Am Ende des Weges wartet die Kathedrale in Santiago de Compostela, das Ziel, auf das Pilger seit 1000 Jahren zusteuern. Auch für Jung ist dieser Moment nach wie vor tief bewegend. „Die Emotionen überwältigen mich, und es fällt mir schwer, die Augen trocken zu halten.“ Fünfmal stand er schon vor der Kathedrale und jedes Mal durchlebte er erneut die Ehrfurcht vor dem uralten Ziel, das Menschen aus aller Welt hier vereint.
Im Pilgergottesdienst in der Kathedrale wird das weltumspannende Projekt, das der Jakobsweg darstellt, spürbar. In mehreren Sprachen werden hier die Anwesenden begrüßt, während das Botafumeiro – das große Weihrauchfass – zum Abschied schwingt und der Gesang einer Schwester die Luft erfüllt. Es ist ein Moment tiefer Dankbarkeit, der für Jung jedes Mal die Reise abrundet und ihn weiter inspiriert.
Für all jene, die selbst den Ruf des Jakobsweges hören, hat Jung einen einfachen Rat: „Nicht zu viel zweifeln, sondern einfach sagen: ‚Ich mach’s!‘“ Der Jakobsweg ist ein Weg zur inneren Freiheit und Klarheit – ein Weg, auf dem körperliche Anstrengung zur Quelle innerer Ruhe wird …

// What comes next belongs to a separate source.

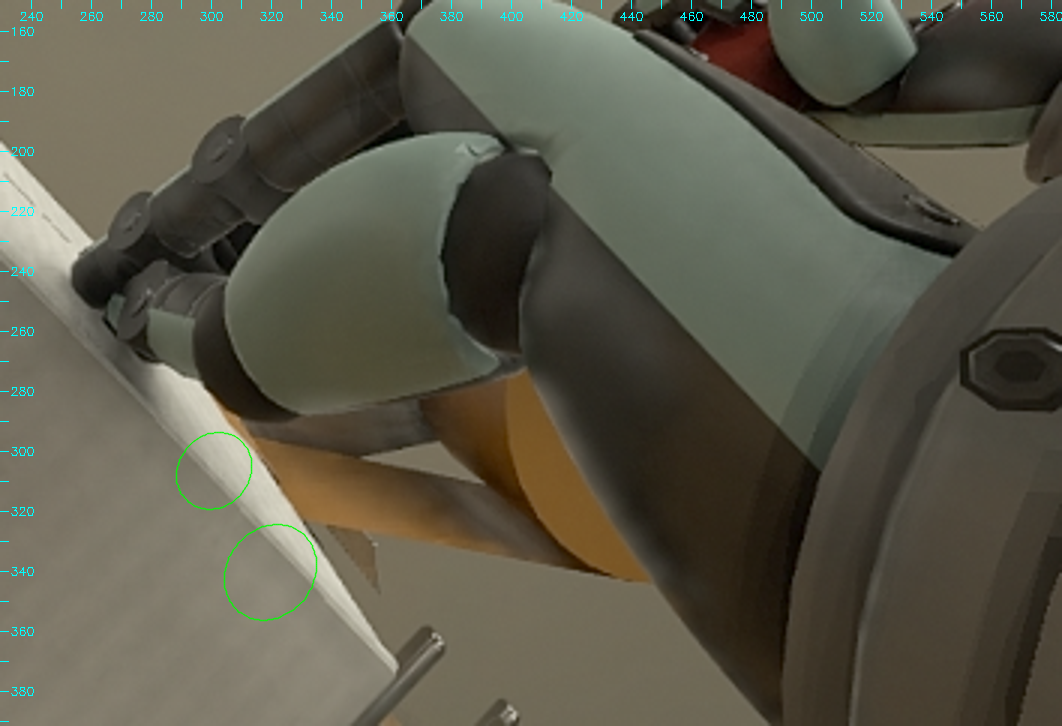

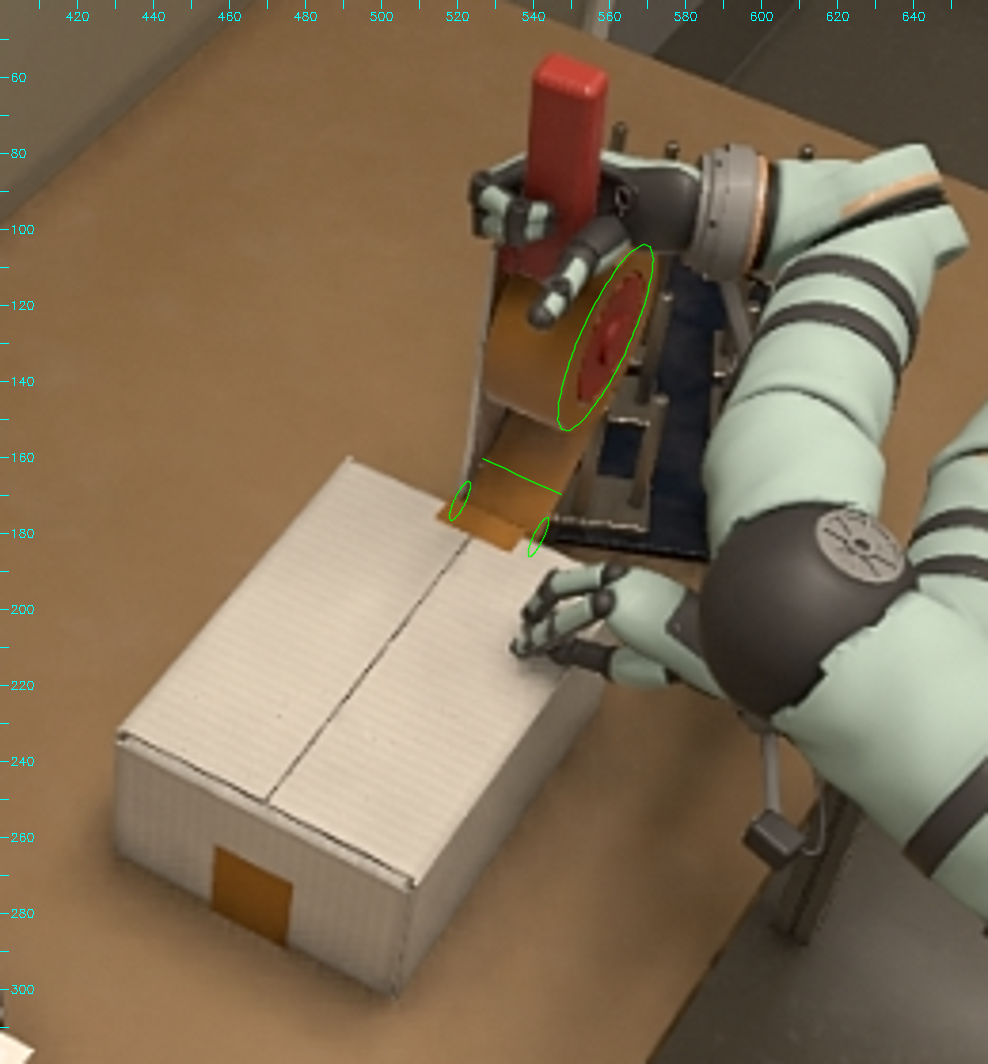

Sein eigener Weg ist noch lange nicht zu Ende. Ein drittes Mal auf den Camino Portugues zu gehen, ist sein nächstes Ziel. Die Erfahrung lehrt ihn, dass jeder Weg eine neue Facette des Pilgerns offenbart. Die Freiheit und Erfüllung, die Jung auf den alten Pfaden Spaniens erfahren hat, werden ihn noch lange begleiten – und lädt uns alle ein, selbst einmal den ersten Schritt zu wagen.